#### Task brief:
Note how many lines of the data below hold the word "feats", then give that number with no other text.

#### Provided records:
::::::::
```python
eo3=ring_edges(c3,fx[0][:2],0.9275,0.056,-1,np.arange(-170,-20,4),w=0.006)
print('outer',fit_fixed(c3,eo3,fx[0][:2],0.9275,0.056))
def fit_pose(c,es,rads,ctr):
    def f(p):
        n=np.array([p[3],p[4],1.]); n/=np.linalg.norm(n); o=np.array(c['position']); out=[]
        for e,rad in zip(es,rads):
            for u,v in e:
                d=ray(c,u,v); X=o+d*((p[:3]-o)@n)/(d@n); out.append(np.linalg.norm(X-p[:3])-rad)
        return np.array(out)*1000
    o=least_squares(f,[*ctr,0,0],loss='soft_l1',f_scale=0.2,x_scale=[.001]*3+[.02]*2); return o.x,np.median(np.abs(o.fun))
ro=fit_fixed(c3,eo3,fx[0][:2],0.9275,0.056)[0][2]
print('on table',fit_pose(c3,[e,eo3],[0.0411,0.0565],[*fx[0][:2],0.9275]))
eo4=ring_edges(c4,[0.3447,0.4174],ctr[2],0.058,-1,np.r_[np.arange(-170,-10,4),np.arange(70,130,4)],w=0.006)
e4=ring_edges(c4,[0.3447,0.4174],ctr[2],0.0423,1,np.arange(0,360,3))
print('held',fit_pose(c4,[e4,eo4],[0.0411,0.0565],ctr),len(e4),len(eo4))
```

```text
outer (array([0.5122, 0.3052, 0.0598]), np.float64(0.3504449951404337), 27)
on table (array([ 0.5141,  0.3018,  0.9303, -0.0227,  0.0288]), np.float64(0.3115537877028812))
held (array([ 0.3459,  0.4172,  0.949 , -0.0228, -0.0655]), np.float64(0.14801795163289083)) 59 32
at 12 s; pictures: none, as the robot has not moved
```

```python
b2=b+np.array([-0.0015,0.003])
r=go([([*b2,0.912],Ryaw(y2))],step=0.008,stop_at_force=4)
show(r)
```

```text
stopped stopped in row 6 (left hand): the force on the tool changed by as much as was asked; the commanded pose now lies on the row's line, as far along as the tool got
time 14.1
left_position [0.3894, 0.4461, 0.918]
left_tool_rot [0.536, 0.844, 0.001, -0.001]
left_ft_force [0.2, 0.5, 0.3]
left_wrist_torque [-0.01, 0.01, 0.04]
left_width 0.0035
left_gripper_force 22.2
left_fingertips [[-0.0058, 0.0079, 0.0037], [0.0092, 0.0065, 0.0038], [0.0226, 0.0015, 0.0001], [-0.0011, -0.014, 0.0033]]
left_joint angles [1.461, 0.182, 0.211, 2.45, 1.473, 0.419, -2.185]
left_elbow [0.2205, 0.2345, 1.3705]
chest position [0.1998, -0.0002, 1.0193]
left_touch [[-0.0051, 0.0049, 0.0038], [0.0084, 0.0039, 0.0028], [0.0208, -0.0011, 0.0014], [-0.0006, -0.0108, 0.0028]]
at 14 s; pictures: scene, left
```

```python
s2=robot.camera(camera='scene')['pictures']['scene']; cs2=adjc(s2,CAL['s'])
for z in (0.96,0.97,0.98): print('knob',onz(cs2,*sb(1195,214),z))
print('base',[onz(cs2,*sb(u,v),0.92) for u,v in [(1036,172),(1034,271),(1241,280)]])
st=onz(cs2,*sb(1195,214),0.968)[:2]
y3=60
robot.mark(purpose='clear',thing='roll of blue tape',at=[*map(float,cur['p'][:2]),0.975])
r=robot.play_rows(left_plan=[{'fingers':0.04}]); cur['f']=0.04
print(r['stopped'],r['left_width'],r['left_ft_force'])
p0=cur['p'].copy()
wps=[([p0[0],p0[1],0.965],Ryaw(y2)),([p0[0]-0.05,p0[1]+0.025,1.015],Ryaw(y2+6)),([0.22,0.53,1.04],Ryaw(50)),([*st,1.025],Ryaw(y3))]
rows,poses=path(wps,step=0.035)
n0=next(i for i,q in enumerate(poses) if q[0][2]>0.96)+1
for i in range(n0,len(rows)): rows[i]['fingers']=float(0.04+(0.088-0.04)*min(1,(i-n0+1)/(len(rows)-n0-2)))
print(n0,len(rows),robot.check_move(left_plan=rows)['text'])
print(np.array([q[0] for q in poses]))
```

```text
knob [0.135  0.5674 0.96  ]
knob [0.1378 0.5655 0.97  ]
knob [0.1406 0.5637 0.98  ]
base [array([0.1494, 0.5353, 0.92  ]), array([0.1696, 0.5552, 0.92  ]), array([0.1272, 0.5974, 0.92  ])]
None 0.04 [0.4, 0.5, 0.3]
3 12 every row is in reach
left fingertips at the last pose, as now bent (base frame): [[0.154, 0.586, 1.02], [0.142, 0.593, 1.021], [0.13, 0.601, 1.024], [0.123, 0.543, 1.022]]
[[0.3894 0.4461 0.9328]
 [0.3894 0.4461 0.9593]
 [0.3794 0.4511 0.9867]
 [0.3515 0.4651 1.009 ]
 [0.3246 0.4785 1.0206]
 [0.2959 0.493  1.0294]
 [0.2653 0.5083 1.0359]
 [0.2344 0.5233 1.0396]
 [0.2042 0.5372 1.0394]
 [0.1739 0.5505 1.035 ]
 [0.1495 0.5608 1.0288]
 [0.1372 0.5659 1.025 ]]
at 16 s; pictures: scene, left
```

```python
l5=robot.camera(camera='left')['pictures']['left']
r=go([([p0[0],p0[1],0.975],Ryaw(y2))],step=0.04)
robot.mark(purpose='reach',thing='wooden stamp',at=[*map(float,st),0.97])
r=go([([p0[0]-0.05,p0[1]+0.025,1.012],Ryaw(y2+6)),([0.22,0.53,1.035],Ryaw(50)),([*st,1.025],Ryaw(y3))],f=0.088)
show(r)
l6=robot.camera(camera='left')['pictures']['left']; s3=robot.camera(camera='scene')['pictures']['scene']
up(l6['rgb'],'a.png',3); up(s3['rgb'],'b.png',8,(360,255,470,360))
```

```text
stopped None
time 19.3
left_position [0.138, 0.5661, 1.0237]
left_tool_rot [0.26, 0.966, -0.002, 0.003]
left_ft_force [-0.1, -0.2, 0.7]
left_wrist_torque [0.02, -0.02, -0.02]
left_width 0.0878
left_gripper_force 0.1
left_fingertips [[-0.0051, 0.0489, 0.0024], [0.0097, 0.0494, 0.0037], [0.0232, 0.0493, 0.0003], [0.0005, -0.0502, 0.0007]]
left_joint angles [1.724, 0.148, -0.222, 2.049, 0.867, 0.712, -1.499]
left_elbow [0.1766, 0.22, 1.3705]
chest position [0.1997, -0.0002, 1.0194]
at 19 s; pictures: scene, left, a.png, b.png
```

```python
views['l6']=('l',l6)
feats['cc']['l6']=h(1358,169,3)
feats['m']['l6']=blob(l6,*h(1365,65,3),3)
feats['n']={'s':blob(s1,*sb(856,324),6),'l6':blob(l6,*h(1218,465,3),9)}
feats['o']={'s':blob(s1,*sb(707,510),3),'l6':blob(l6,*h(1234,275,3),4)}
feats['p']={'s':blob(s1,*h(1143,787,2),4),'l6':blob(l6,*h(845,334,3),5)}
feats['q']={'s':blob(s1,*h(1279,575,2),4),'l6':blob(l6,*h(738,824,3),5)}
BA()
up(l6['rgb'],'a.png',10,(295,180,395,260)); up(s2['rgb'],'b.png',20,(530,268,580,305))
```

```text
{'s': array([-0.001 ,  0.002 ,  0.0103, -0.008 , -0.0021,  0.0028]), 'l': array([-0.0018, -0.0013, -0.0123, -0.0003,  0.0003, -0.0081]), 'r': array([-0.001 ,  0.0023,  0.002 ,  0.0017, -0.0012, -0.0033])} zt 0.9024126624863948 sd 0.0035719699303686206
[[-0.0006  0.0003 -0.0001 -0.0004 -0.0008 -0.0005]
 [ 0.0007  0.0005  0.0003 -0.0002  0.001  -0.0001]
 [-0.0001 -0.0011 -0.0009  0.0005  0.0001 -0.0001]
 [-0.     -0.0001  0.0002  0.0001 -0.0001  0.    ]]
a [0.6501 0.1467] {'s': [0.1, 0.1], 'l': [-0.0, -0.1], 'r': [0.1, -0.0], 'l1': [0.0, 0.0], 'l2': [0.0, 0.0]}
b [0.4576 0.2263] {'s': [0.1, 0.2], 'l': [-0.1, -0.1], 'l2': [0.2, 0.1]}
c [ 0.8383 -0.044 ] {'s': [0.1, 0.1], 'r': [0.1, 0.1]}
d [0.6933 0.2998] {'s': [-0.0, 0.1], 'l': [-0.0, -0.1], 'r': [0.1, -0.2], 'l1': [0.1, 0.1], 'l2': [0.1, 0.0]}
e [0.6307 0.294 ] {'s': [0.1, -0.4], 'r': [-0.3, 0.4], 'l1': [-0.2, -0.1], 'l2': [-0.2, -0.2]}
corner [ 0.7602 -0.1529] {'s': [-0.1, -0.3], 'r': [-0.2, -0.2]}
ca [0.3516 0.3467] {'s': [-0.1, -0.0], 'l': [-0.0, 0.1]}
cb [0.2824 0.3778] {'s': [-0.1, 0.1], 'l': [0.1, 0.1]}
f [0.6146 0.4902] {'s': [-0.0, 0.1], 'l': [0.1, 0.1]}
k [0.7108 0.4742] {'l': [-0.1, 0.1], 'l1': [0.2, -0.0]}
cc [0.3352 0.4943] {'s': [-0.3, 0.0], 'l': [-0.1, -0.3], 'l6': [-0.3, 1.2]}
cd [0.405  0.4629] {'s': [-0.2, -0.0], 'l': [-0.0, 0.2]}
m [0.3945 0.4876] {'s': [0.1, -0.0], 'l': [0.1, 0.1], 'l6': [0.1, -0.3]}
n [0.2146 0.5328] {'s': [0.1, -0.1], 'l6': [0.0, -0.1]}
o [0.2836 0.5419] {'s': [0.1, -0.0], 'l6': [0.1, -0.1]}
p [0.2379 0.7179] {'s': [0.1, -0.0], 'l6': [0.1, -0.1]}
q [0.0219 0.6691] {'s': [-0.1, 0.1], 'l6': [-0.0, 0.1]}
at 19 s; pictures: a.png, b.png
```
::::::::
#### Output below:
6